Other Gulf-Related Policies

A range of other Middle East policies may be affected by the elections’ outcome. The Trump administration appears to be finally coalescing around a new Syria policy based on maintaining U.S. force structures in eastern Syria and cooperation with Turkey and Russia to ultimately restrict Iran’s influence in the country. It’s unclear whether Democrats substantially object to this policy, especially given Israel’s strong interest in a robust long-term U.S. presence in Syria, and therefore this approach might even be bolstered by a Democratic House.

Support for Israel among Democrats is strong, so there has been very little partisan opposition to Trump’s major swing toward Israel by moving the U.S. Embassy to Jerusalem, cutting off ties to the Palestine Liberation Organization, and defunding virtually all U.S. aid to the Palestinian Authority and agencies caring for Palestinians. There has similarly not been a partisan edge to varying opinions in Congress about the boycott of Qatar. Military aid to Egypt, though, could face objections similar to those regarding weapon sales to Saudi Arabia, based on human rights considerations.
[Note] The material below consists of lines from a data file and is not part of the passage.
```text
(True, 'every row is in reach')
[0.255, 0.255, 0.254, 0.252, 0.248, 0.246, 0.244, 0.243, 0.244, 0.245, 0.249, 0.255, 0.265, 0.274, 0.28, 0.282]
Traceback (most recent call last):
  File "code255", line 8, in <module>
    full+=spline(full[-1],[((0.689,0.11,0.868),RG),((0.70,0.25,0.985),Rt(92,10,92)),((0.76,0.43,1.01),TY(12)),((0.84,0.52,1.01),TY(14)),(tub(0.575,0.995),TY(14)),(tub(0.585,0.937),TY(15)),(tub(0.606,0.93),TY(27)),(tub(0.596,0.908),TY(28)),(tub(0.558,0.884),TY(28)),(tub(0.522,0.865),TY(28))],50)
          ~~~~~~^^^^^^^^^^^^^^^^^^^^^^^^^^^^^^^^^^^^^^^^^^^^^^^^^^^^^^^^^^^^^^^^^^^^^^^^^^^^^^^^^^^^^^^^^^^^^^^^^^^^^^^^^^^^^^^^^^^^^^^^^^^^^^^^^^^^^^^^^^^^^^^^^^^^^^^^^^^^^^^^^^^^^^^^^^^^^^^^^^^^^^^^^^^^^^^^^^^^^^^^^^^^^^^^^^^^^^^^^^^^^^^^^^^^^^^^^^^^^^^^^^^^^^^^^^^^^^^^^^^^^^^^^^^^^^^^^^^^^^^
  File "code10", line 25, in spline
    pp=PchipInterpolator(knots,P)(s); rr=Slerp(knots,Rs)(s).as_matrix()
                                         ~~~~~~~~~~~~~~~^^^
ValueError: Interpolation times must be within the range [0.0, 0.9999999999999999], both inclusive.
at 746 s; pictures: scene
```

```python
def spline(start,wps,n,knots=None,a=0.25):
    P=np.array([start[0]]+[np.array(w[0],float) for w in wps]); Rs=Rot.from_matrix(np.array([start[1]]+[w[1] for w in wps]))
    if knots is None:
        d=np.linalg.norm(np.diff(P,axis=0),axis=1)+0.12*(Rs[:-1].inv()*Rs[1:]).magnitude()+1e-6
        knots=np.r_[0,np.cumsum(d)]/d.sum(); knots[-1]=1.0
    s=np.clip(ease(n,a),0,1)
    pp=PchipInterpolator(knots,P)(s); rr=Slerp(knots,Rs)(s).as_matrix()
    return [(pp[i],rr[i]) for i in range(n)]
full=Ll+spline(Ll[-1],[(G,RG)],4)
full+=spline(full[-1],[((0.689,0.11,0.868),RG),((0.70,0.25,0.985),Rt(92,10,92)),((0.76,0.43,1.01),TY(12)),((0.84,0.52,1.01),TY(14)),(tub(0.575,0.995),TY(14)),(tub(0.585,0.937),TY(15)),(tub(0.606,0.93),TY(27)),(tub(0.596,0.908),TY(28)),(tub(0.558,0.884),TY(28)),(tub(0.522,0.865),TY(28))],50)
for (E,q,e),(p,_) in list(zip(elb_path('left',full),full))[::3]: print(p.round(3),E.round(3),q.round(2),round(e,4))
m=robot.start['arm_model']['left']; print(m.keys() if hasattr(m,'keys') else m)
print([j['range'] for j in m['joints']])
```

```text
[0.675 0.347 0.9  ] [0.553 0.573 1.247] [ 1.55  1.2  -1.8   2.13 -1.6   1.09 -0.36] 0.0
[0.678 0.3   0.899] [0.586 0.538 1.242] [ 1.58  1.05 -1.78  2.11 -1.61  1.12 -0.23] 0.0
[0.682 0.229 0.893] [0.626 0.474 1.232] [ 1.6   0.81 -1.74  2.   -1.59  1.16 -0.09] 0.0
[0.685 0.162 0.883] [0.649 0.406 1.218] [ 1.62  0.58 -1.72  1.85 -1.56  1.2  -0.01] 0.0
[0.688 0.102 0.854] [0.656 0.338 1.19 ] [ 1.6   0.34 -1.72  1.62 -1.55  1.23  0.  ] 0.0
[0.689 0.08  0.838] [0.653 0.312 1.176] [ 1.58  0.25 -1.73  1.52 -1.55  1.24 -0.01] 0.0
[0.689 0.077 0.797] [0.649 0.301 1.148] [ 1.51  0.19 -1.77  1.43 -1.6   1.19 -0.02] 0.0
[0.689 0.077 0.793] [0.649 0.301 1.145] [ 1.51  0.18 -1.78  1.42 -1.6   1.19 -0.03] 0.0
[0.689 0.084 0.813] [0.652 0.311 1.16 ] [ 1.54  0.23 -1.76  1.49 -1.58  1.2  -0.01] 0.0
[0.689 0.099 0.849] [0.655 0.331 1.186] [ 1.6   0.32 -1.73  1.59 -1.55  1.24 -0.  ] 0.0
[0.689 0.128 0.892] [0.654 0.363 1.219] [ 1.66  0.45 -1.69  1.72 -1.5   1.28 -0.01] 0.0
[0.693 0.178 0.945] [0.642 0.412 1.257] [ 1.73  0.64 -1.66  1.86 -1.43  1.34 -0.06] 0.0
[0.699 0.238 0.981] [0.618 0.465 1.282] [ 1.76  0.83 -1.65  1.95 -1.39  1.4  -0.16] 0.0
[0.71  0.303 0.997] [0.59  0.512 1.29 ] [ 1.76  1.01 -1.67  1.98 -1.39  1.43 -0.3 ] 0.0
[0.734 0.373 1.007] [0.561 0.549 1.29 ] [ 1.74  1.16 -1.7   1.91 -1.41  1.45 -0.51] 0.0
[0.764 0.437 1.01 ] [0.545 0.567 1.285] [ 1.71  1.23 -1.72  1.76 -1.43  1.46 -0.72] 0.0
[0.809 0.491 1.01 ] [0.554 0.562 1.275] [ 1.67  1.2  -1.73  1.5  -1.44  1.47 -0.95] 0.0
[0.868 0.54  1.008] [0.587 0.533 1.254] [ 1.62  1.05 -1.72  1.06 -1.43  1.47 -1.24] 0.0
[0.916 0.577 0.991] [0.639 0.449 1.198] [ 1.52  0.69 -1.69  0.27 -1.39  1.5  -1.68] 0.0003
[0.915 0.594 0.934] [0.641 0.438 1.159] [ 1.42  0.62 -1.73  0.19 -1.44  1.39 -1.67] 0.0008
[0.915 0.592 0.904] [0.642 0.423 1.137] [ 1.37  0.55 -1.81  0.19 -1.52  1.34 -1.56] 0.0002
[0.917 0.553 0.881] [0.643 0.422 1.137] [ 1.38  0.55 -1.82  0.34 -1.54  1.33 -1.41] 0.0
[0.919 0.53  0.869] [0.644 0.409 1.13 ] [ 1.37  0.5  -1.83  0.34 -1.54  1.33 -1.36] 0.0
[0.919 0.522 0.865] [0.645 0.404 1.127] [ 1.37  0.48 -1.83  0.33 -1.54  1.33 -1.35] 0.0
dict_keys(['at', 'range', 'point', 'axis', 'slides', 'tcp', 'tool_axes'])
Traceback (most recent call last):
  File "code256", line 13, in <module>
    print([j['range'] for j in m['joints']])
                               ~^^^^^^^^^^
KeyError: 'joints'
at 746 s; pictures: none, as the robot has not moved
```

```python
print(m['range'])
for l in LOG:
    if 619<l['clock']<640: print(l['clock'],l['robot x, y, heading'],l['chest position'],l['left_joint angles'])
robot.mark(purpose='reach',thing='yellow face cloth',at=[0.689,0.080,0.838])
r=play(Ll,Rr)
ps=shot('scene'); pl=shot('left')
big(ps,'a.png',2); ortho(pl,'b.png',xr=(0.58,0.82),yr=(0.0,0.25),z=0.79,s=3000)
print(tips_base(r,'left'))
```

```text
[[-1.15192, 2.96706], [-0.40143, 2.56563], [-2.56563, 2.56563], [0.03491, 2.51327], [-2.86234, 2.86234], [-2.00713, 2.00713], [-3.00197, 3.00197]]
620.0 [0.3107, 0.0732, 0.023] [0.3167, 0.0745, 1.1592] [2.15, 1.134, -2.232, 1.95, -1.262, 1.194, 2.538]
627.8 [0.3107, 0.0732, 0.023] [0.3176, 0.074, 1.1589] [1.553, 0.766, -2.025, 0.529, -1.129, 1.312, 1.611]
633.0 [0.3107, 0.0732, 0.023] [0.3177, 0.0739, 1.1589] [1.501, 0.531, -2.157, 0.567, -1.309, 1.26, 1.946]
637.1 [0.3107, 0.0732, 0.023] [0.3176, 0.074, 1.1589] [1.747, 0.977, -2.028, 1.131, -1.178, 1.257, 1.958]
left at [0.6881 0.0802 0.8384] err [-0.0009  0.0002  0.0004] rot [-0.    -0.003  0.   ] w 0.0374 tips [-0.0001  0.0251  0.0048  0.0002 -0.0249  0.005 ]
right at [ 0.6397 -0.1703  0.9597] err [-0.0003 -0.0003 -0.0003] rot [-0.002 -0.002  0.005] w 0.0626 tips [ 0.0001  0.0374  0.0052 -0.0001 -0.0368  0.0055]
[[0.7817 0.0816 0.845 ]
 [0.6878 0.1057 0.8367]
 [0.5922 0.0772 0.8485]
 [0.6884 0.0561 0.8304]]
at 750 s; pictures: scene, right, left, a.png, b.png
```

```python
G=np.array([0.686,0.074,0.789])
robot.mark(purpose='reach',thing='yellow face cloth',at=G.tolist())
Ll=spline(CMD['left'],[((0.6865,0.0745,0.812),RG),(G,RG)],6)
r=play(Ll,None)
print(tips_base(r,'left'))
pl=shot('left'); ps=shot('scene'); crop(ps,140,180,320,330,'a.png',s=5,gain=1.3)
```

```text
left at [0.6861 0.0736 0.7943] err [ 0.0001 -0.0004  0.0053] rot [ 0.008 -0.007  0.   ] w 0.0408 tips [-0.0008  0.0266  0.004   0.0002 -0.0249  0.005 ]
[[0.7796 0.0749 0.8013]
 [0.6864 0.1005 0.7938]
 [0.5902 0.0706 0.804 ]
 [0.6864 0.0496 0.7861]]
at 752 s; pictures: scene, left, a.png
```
Democrats and some Republicans may also continue to push back on the idea of the United States playing a leading role in helping Saudi Arabia develop a domestic nuclear industry, including the enrichment of uranium mined in the kingdom and the reprocessing of plutonium. In the wake of the Khashoggi murder, a bipartisan group in Congress has been pushing for the United States to pull back from these negotiations. However, Riyadh would probably be able to obtain most, if not all, of the required technology from other suppliers. Nuclear negotiations with Saudi Arabia are an excellent illustration of the chasm in priorities separating two U.S. foreign policy visions. Most Democrats and some Republicans want to use foreign policy to achieve broad and consistent policy goals based on the promotion of an international rules-based order and would therefore not want to assist any Saudi nuclear energy project without “gold-standard” commitments from Riyadh. Trump and his allies hold a more mercantile view that would suggest that if there are competitors willing to take the contracts, there is no good reason for the United States cheating itself out of a profit for an effectively empty gesture.

A Referendum on “America First?”

The midterms may help clarify whether this “America first” Trumpian view is gaining or losing traction with the public and, therefore, demonstrate its long-term prospects as a driving force in U.S. foreign policy. But a split decision leaving Democrats in control of the House and Republicans with a small edge in the Senate seems to be shaping up. That would decide little and postpone a more thorough reckoning until 2020. Many Arab governments in the Gulf will probably be rooting for a strong Republican showing, but history shows they can also work well with Democrats. However, the willingness of some Gulf countries, particularly Saudi Arabia, to allow themselves to become so closely associated with Trump and his policies in the public mind has made their interests more of a partisan wedge than they could, or logically should, be. And, unlike Israel, Gulf Arab countries don’t have a strong body of independent support in the U.S. system to defend them from any resulting partisan attacks. Whatever the outcome of these particular elections, reaching out to Democrats is advisable for those Gulf Arab countries that have become too closely associated with the Republicans in the Trump era for their own long-term interests.